Mumbai: In an unprecedented move, top honchos from fiercely competitive TV broadcast industry on Friday came together against regulator Trai's new tariff order on Friday, saying pricing caps on channels will stifle content creation, impact jobs and pull down growth.
The Telecom Regulatory Authority of India's (Trai) move aimed at reducing charges for subscribers is micro-regulation and puts the industry's future in "jeopardy", the lobby grouping Indian Broadcasting Federation (IBF) said.
In the second major change in a year, Trai had capped individual channel subscription at Rs 12 per month, down from the earlier Rs 19, and capped channel bundle discount to 33%, among other moves. The moves are effective from January 1 and analysts had opined this will reduce cable TV subscription charges by 14%.
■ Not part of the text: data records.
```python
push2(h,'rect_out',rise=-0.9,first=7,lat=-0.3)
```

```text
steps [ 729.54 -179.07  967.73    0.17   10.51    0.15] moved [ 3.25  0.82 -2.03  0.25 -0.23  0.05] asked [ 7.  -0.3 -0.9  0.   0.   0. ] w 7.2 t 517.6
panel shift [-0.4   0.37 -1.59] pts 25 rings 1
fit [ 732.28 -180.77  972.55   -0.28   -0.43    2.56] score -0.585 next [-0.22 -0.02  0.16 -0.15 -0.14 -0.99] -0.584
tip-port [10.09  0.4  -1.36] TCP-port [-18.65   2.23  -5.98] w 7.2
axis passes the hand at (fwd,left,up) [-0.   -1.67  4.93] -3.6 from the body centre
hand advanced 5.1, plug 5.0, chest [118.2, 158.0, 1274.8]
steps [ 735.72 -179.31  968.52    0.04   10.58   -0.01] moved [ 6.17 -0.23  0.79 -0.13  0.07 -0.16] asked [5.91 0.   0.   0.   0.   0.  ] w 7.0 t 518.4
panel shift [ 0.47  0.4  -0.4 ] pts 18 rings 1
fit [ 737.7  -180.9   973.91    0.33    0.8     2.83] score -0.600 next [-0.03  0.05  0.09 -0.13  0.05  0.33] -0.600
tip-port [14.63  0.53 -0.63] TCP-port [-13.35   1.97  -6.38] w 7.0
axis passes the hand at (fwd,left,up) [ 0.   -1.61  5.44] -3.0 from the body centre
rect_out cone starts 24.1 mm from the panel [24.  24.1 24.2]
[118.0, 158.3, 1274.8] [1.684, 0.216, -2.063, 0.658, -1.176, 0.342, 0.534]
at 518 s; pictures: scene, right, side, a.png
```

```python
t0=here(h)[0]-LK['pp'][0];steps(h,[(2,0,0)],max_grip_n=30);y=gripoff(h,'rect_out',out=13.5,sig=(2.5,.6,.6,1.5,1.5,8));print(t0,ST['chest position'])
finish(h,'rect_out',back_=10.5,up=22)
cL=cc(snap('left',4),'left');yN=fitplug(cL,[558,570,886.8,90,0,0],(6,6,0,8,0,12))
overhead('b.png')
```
"We want a stable and consistent regulatory regime for us to strategise better," N P Singh, the IBF president and the head of Sony Pictures Networks India, told reporters. He added that such a move will stifle content creation, impact jobs and also economic growth.
He said Trai has come out with 36 tariff orders in the 15 years of its existence, and termed a few of the recent decisions as "arbitrary" taken without any data or consumer insights.
The new set of guidelines are biased against bouquet offerings and the regulations should be non-discriminatory, he said.